Ia menambahkan, komunikasi yang terbuka akan menghasilkan keputusan yang lebih adil dan berpihak pada kepentingan bersama. “Kami berharap komunikasi antara masyarakat, pemerintah, dan perusahaan dapat berjalan baik sehingga solusi yang dihasilkan bisa adil untuk semua pihak,” imbuhnya.

 

Senada, Pj. Bupati Barito Utara Indra Gunawan menekankan pentingnya sinergi antara pemerintah daerah, DPRD, perusahaan, dan masyarakat adat. Menurutnya, kolaborasi yang baik akan meminimalisasi konflik sekaligus memperkuat pembangunan berkelanjutan.
“Pemerintah Kabupaten Barito Utara berkomitmen mendengar dan mencari jalan keluar terbaik bersama masyarakat. Kami ingin memastikan kebijakan pembangunan tidak merugikan masyarakat, terutama mereka yang memiliki hak dan kearifan lokal yang harus dihormati,” tegas Indra.

 

Dalam forum tersebut, Aryosi Jiono, S.Pd., Pj.
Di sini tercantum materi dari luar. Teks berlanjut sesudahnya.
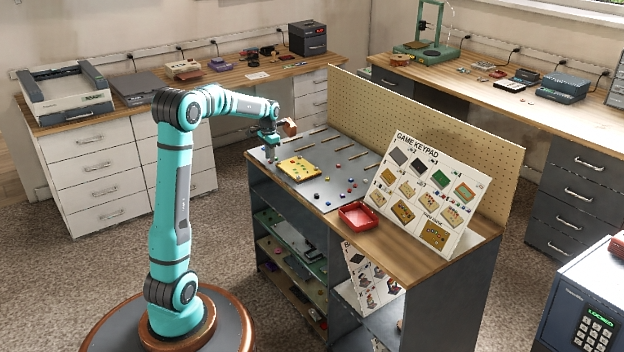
Damang Kepala Adat Kecamatan Lahei, menyampaikan aspirasi terkait keberadaan Rancangan Peraturan Daerah (Raperda) tentang Pengakuan dan Perlindungan Masyarakat Hukum Adat.
“Selama ini Perda perlindungan hukum adat di wilayah kita belum ada. Kami ingin adat istiadat yang sudah berjalan memiliki regulasi yang jelas. Kearifan lokal sering kali diabaikan, padahal itu identitas kita,” ujarnya.

 

Aryosi menegaskan bahwa pengesahan Perda Masyarakat Adat akan menjadi tonggak penting bagi pelestarian tradisi sekaligus memberikan dasar hukum yang kuat bagi pemangku adat dalam melaksanakan tugasnya.
“Kami minta Dewan segera menghadirkan Perda bagi masyarakat adat. Dengan adanya regulasi, adat istiadat dapat dijalankan dengan baik dan benar,” tegasnya.

 

Selain isu masyarakat adat, sejumlah warga juga menyampaikan keluhan terkait aktivitas perusahaan pertambangan di Barito Utara. Mereka menyoroti dampak lingkungan, akses lahan, hingga potensi kerugian sosial yang dirasakan masyarakat sekitar.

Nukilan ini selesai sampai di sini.